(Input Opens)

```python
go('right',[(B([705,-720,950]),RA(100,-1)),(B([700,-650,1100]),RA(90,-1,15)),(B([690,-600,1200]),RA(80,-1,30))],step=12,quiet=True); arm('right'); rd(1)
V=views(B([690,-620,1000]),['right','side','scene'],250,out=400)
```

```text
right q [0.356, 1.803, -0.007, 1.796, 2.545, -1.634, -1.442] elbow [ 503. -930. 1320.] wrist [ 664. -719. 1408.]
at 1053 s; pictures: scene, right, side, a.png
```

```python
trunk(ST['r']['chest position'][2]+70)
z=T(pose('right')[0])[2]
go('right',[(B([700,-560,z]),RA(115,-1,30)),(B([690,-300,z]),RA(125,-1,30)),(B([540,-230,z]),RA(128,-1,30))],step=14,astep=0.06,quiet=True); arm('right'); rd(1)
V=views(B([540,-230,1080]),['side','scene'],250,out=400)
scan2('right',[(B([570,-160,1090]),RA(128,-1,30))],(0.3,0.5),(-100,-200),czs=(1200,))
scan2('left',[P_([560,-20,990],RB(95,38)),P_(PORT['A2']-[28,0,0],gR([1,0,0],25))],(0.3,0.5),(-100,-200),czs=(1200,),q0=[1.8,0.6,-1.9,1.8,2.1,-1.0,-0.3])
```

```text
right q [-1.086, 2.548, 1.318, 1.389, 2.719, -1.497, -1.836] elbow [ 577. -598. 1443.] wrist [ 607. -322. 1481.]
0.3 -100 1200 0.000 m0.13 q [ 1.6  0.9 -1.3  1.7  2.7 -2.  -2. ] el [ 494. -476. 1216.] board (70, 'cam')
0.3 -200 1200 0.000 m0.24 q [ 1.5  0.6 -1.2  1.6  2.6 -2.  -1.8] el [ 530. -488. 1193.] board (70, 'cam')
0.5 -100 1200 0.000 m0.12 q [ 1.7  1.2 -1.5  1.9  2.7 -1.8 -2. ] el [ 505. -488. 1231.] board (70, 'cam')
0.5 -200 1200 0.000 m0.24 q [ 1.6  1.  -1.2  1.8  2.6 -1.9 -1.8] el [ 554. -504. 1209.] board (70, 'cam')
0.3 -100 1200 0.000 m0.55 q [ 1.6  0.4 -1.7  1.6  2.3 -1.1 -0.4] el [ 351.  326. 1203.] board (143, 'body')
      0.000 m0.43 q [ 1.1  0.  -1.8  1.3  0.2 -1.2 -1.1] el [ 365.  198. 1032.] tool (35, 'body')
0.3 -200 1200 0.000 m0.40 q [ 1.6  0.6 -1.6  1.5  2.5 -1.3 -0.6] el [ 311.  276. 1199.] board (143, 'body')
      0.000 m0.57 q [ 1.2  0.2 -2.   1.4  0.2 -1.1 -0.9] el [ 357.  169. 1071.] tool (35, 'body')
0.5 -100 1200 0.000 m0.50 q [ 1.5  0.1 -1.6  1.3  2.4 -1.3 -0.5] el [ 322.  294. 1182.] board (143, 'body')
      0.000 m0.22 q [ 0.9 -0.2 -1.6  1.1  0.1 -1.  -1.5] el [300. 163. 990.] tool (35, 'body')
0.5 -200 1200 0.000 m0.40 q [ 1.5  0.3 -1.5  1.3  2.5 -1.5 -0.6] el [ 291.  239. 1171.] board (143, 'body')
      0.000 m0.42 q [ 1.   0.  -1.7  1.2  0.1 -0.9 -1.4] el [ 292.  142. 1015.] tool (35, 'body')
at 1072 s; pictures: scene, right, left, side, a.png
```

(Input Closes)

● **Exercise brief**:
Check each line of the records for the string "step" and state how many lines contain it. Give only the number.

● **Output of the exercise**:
2